The Rise—and Fall—of Theodore Roosevelt
The most interesting man to ever be president is also a cautionary tale
Because I value my free time less than others, I just finished reading a three-part biography of Theodore Roosevelt by Edmund Morris. The first volume, The Rise of Theodore Roosevelt, won both the Pulitzer Prize for Biography and the National Book Award in Biography in 1980. The series is a monumental achievement of history and biography that chronicles the life of a man who was probably the most interesting man to ever become president of the U.S.
Roosevelt was born to a wealthy family in Manhattan just before the Civil War. One of his first memories was viewing the funeral procession of Abraham Lincoln pass below his balcony. Roosevelt was a sickly boy who suffered regular bouts of illness and debilitating asthma. But unlike other chronically ill people, he never succumbed to depression over the state of his body. Instead, he pushed himself hard as a child to overcome disease and to develop himself into a strong young man. Roosevelt was equally determined to learn anything he could about the world around him. To that end, he spent hours reading in his family library and exploring the outdoors. Poor vision helped him develop an acute sense of hearing, which he used to great effect to listen to and catalog the bird sounds he heard whenever he ventured into the woods.
His upbringing was both unusual and loving. Because his father was so wealthy, Roosevelt was able to travel extensively in Europe with his family. As a result, by the time Roosevelt became president, he had already been overseas something like three or four times, often spending long stretches of time in Europe. He was also partially educated in Germany by a family who appreciated his talents and pushed him to develop as a mature young thinker and writer. By all accounts, that education helped: Roosevelt studied for and passed the Harvard entrance examinations, despite receiving no formal education.
Toward the end of his years at Harvard, Roosevelt married one Alice Lee, and moved with her back to Manhattan, where he began attending classes at Columbia Law School. After class, Roosevelt walked across town to the library to research his first professional book, The Naval War of 1812. (Roosevelt had previously written a shorter, more amateurish book on birds.) The end result of this labor was a book that was considered to be the definitive history of the naval war in 1812 for the next century.
But despite having an aptitude for law, that profession was not in his future. He became interested in politics during his time at Columbia and developed a passion for civil service reform and good governance. Roosevelt detested the spoils system in which political bosses appointed friends or campaign donors to prestigious, cushy government jobs. He began speaking out about the issue and raised his profile to the point where he was elected New York Assemblyman for his district in Manhattan. During his second term in Albany, Roosevelt became the youngest-ever minority leader, which was the result of his adroit leadership of the Republican Party. Tragically, Roosevelt wasn’t able to celebrate for too long: His mother and wife both died on the same day after his wife gave birth to his daughter. Roosevelt didn’t deal well with grief. Instead of mourning her publicly, Roosevelt suppressed his feelings. The name “Alice Roosevelt,” according to Morris, was never uttered by Theodore again. It always pained him that his daughter was named after his wife, to the point where he often left her with his sister for long stretches of time and called her “Baby Lee” because he couldn’t bear to say the name Alice.

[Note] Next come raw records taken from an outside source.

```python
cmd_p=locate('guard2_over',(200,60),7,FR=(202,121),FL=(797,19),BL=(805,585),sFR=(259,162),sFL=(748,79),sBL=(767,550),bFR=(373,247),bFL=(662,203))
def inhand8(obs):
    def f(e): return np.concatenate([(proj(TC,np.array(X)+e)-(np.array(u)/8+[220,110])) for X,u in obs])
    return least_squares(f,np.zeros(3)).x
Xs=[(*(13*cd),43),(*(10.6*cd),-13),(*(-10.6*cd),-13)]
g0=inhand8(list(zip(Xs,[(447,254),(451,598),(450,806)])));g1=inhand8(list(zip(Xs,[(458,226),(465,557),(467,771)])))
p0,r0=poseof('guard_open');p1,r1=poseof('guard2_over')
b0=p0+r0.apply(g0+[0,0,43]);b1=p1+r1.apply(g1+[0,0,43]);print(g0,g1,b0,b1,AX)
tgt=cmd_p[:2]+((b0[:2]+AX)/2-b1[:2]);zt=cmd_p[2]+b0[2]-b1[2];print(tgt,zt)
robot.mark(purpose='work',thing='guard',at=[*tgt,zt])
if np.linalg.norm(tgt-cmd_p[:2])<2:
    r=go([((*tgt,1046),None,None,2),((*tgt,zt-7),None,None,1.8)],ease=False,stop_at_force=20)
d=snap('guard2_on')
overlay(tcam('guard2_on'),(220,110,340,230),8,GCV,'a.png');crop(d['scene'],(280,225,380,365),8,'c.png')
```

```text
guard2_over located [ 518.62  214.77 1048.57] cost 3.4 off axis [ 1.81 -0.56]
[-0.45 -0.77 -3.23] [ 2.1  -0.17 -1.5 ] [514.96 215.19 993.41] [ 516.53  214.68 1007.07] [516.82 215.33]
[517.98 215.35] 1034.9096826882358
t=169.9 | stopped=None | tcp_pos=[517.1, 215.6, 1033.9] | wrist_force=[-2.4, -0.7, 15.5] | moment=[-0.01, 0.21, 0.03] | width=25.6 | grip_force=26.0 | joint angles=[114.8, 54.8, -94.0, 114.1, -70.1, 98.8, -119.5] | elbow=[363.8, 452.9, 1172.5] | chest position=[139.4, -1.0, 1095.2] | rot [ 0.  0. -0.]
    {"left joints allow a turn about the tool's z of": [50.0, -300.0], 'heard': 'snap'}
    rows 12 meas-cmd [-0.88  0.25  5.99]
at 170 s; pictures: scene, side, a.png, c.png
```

After a few terms in the New York State Assembly, Roosevelt grew tired of politics. He bought a ranch in the Dakota territory and spent months there at a time. But while other city slickers would have felt out of place in the West, Roosevelt fit right in. The only difference was his respect for the rule of law as opposed to good, old-fashioned frontier justice. In one memorable story, some men stole a canoe from Roosevelt’s property and paddled it downriver. After building a new canoe with his associates, Roosevelt pursued the men and eventually caught them. But instead of executing them on the spot, as most other cowboys might have done, Theodore brought his captors back to the closest town, which was miles away by foot. The sheriff was flummoxed.
Eventually, Roosevelt felt the call of public service—and matrimony—once more. After a failed run for mayor of New York in 1886, he was appointed by then-President Benjamin Harrison to the Civil Service Commission, where he fought the spoils system that he hated so much. Roosevelt later became New York City Police Commissioner, where he patrolled the streets and called out corrupt and inept cops. He then became Assistant Secretary of the Navy under William McKinley, where he pushed the U.S. toward greater naval preparedness and had a hand in launching the Spanish-American war in the face of Spanish aggression in the Philippines and Cuba. Roosevelt resigned from the Navy Department to enlist in the military. He became a decorated colonel, commanding a cavalry unit called the Rough Riders because it was made up of ranchers and other Westerners. Roosevelt was then elected governor of New York, where his crackdown on corruption and on corporations made Republican bosses wary. To get him out of the governor’s mansion in Albany, party bosses lobbied to get him appointed as William McKinley’s Vice President.
McKinley was assassinated shortly into his second term. Roosevelt took over as president and continued his crusades against corruption, the spoils system, monopolies, and corporate expansion into the vast forests and canyons of the American West. Roosevelt knew well how to use executive power, including the so-called “bully pulpit,” to sway public opinion toward his own policies and to get Congress to do his bidding. He achieved many successes over his two terms, including the recognition of Panama as an independent state and the construction of the Panama Canal. Roosevelt also set up dozens of national parks, forests, and even bird sanctuaries in his push for conservation. He was reelected by a wide margin in 1904 and promised not to run again.
But when he left office, Roosevelt became disappointed with his self-appointed successor, William Howard Taft. Taft seemed to capitulate to conservative Republicans rather than continue Theodore’s progressive legacy. After a two-year stint of travel in Africa and Europe, Roosevelt returned home as a candidate for the 1912 Republican nomination. He lost that race and started a new party, the Bull Moose or Progressive Party, and ran the most successful third-party campaign in the history of the U.S. Nevertheless, he lost, and returned to his home on Long Island.
The story of Roosevelt’s final years is mostly one of steady and sad decline. He went on an exhilarating river journey in Brazil, where he explored an unmapped river through the Amazon rainforest. But his health began failing him again, despite years of vigorous activity, and it never fully recovered. He also agitated to get the U.S. into World War I far before President Woodrow Wilson was comfortable doing so. When the war did begin, Roosevelt unsuccessfully petitioned Wilson’s War Department to send him to Europe as commander of a volunteer cavalry regiment. But his four sons did manage to enlist, and all of them became heroes. Unfortunately, this decoration came at a cost: Roosevelt’s youngest son, Quentin, died after being shot down by a German plane. Rooosevelt died in the early days of 1919 at the age of 60.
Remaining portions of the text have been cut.